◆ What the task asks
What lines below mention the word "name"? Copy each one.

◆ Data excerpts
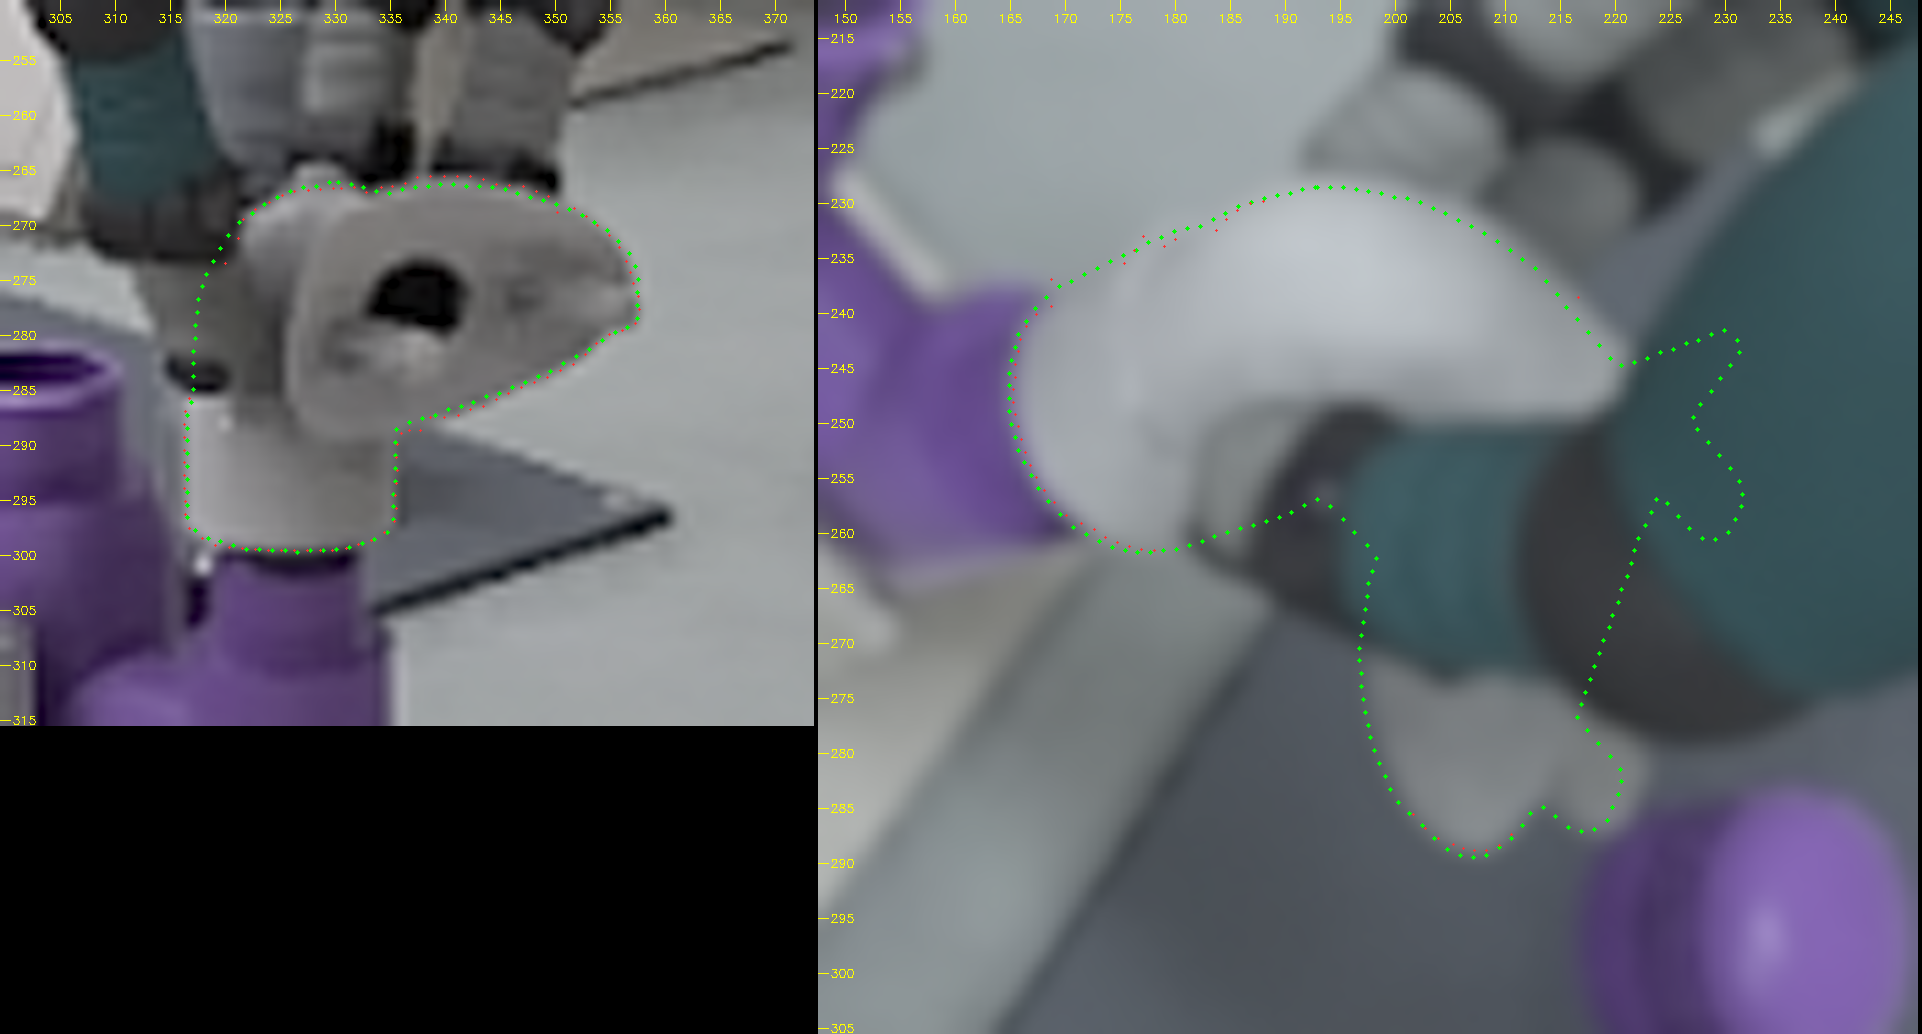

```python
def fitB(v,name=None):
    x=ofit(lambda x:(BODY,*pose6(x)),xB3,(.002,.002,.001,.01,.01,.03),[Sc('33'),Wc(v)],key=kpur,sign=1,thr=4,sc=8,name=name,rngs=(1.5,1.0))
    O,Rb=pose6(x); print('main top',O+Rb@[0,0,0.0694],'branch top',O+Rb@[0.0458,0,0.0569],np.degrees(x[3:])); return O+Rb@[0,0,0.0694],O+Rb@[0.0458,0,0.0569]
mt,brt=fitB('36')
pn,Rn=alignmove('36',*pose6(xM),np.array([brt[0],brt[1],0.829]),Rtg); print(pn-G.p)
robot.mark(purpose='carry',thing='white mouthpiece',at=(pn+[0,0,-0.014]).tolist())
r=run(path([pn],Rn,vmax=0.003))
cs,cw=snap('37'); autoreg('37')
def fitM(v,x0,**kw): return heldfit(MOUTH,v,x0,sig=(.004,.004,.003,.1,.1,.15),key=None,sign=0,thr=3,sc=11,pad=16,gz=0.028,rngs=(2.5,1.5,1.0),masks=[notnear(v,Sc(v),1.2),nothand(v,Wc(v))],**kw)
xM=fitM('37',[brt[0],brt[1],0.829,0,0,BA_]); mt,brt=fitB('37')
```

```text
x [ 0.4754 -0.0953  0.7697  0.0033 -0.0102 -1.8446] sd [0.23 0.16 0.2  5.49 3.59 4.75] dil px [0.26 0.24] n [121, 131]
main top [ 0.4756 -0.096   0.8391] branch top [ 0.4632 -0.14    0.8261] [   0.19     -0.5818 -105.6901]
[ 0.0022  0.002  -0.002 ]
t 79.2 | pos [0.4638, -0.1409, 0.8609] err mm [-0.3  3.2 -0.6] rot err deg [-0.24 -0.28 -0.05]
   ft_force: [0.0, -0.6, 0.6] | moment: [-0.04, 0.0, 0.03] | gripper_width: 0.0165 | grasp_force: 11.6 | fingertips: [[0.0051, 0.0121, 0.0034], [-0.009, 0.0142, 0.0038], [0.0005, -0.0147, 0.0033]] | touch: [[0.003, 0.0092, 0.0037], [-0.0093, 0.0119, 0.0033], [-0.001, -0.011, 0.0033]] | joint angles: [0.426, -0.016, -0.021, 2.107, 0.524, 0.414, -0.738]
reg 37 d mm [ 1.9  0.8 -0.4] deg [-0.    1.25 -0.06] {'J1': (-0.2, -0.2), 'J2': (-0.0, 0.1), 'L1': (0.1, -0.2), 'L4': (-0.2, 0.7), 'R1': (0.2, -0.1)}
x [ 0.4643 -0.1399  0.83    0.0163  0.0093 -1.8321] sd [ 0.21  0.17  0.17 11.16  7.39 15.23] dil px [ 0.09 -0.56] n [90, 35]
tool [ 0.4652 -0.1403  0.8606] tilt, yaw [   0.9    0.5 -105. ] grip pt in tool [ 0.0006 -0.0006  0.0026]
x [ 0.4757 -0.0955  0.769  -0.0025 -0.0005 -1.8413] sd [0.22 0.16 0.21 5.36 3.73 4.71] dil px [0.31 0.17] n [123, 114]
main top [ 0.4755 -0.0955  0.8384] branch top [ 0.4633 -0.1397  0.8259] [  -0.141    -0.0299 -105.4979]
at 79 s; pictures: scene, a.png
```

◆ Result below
def fitB(v,name=None):
    x=ofit(lambda x:(BODY,*pose6(x)),xB3,(.002,.002,.001,.01,.01,.03),[Sc('33'),Wc(v)],key=kpur,sign=1,thr=4,sc=8,name=name,rngs=(1.5,1.0))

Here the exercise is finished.